Board Certification, Medical Education

ABEM Resident Ambassador Panel: The In-Training Exam

Editor's note: This article is cross-posted at ABEM's invitation. It is written by the 2022-2024 ABEM Resident Ambassador Panel. Panel members serve 2-year terms during their residency training and provide a resident perspective to ABEM activities. Working with ABEM over the past year, the 2022-2024 ABEM Resident Ambassador Panel has gained insights into the purpose and usefulness of the In-training Exam, and have outlined them from their perspective. We hope this helps residents to better understand the purpose of the In-training Exam.


The American Board of Emergency Medicine offers an annual In-Service Training Exam (ITE) for emergency medicine resident physicians. However, many misunderstandings surround the purpose and utility of this exam. As the Resident Ambassador Panel, we aim to clarify how the ITE can help residents prepare for the Qualifying Exam for board certification.

The goal of this exam is to enable residents to know the likelihood they will pass the Qualifying Exam for board certification. The ITE is a 225-question, multiple choice, formative assessment designed to evaluate whether current study methods and clinical experience are adequately preparing the resident for their board exam. Content and questions come from the EM Model, a comprehensive review of the standards and knowledge base that emergency physician leaders across the country view as necessary for the clinical practice of EM.

The ITE assesses an assortment of questions in each domain, which means that it is not comprehensive of all knowledge that is required. Consequently, the ITE does not accurately reflect knowledge gaps in each domain. For example, approximately four questions on psychobehavioral disorders cannot reflect the broad knowledge required to care for our patient populations. If a resident were to only get one of those four questions correct, it may seem to suggest that the resident must emphasize studying more in that field, but we must keep in mind that four questions are not representative of overall knowledge. From a residency program perspective, this information is perhaps more valuable. If a program's residents perform poorly in one domain, education and didactics may be tailored to meet these requirements.

Performance on the ITE is not a surrogate for clinical competence. No multiple choice exam can adequately assess procedural skills, management skills, and system-level practice in the way that EM clinical practice requires. Therefore, the ITE is not, by itself, a marker of resident success. ITE results should be used in limited ways. The ITE has not been validated for use in a disciplinary manner, for restricting moonlighting, requiring additional shifts, or in any other way that allows for differential treatment based on test scores. Rather, unsatisfactory ITE performance can signal to residents and residency programs the necessity of enhanced preparation for the Qualifying Exam of the boards.

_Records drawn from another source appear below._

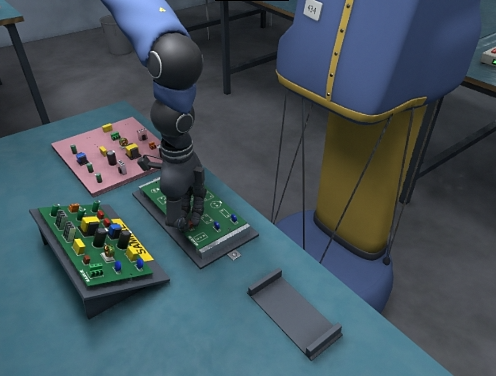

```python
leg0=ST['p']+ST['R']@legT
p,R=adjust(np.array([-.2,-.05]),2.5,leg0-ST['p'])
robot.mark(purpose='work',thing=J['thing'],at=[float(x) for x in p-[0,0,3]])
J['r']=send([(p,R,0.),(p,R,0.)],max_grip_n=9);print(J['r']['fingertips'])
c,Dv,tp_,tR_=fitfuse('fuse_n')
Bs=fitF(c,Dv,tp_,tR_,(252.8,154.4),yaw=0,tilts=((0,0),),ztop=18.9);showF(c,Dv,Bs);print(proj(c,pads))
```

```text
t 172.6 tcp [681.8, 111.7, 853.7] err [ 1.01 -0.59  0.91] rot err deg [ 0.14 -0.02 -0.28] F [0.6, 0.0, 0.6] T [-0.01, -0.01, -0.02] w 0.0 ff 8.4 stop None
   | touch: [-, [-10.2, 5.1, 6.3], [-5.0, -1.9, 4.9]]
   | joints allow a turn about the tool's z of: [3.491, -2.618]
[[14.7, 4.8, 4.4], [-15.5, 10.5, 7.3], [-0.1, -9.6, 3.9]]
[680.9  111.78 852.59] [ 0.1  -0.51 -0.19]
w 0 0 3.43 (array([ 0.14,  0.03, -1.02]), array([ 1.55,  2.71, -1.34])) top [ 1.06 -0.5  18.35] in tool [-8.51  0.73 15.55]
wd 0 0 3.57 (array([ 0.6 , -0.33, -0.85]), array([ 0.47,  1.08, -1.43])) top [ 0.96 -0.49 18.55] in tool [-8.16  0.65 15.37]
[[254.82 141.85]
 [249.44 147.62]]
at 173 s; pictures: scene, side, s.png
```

In conclusion, the annual ITE is an essential tool that residents can use to assess their readiness for the Qualifying Exam. Performance on the ITE should not be mistaken for a resident's overall clinical competence. ITE scores should not be used diagnostically or for any disciplinary purposes. Instead, poor ITE performance can identify opportunities for education and test preparation to ultimately help residents pass the Qualifying Exam of the certification boards and start the next chapter of their careers as emergency physicians.